Chairman Nochi Dankner has promised to do everything in his power to save IDB Holding Corp. after the conglomerate attached a “going concern” warning from auditors to its second quarter financial report.

A warning of this type indicates that there are doubts as to a company’s continued solvency.

IDB recorded a net loss of NIS 1.27 billion in the second quarter, compared with a loss of NIS 883 million in the corresponding period last year, the company reported Friday.

Accountants BDO Ziv Haft and KPMG Somekh Chaikin expressed doubt over the company’s ability to repay all its debts, indicating that it may be facing bankruptcy.
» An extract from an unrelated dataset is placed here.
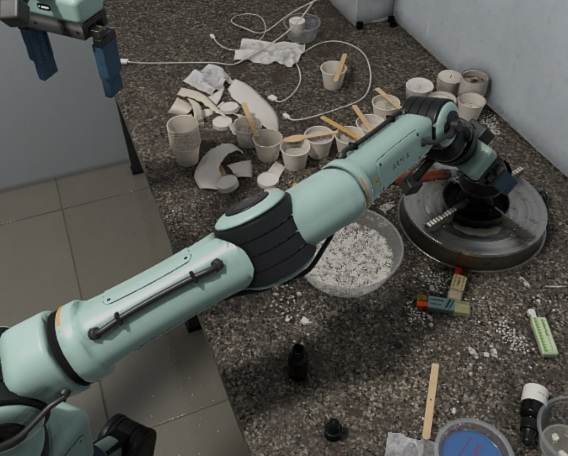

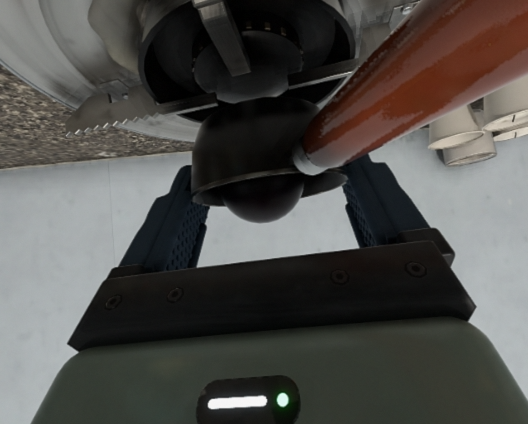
S&P Maalot immediately downgraded its rating for IDB bonds to CCC from BBB-, citing a continuing decline in the level of liquidity and a rising fear of insolvency within a year.

Shares in the company plunged as much as 10 percent in early-morning trading but recovered to finish at NIS 14.01, a decrease of 2.1%.
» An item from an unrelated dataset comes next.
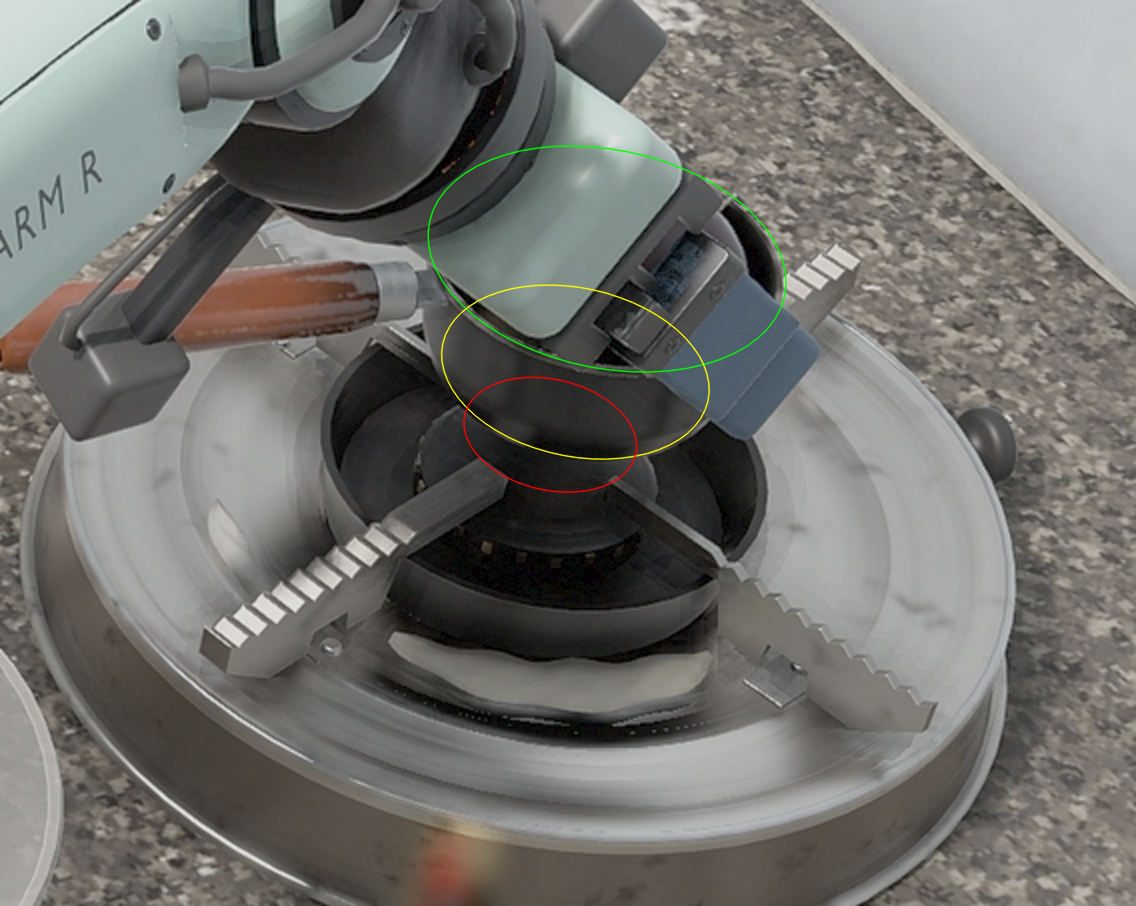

In light of the report, Dankner decided to give up half his monthly salary for one year from September 2012. Senior IDB development staff will see their salaries decrease by 10- 15% in the same period.

“We are going through difficult times. This is not easy for any of us, but I believe and am confident we will emerge from this crisis stronger and looking forward,” Dankner wrote in a letter to staff on Friday. “IDB Holding has sufficient cash reserves to meet its debt payments for close to a year. The challenge we face is to substantially increase liquidity.”

Promising to do “whatever is necessary” to protect the money of investors and the rights of bondholders and shareholders, Dankner said IDB would act to inject capital, sell assets and continue to streamline and cut expenditure. He went on to list several measures his company had taken in the past year to fill its cash reserves, including the sale of Makhteshim Agan to ChemChina.

After expressing confidence that new investment partners would be found soon, Dankner concluded with a personal message to everyone currently involved with IDB.

“All of us – employees, managers, various stakeholders, bondholders, and shareholders – have a shared purpose: to create a work environment of goodwill in which the company will continue to operate strongly to get through the present crisis. In the past, we have known how to deal with crises through determination, devotion, and sacrifice. We will do the same this time.”

IDB Holding Corp. appointed Avital Bar-Dayan as vice president of investor relations on Sunday. Bar- Dayan, who leaves her position as VP of the Midroog rating agency, said she intended to play a role in measures taken by the company, “with an emphasis on strengthening relations within the capital and debt markets.”

Finance Minister Yuval Steinitz downplayed concerns over IDB and a subsidiary, Clal Insurance, during the weekly cabinet meeting, explaining that the Treasury’s Capital Markets Division had been following developments for the past few months.

“The possibility of damage to pensions is less than one in a thousand, and therefore we do not see – even in the worst case scenario – fundamental damage being done to the pension savings of Israeli citizens,” Steinitz said.

According to the Capital Markets Division, Clal Insurance is “a leading, profitable and stable company with strong management” that easily meets the Treasury’s requirement of maintaining high capital reserves.

Labor Party chairwoman Shelly Yacimovich slammed Steinitz over his comments, accusing him of a complete lack of understanding of the capital market and of characteristic disregard for the “miniscule income of working people.”

However, she commended Dankner for differentiating himself from other powerful businessmen, pointing out that he is attempting to sell assets and attract investors rather than requesting a haircut from bondholders.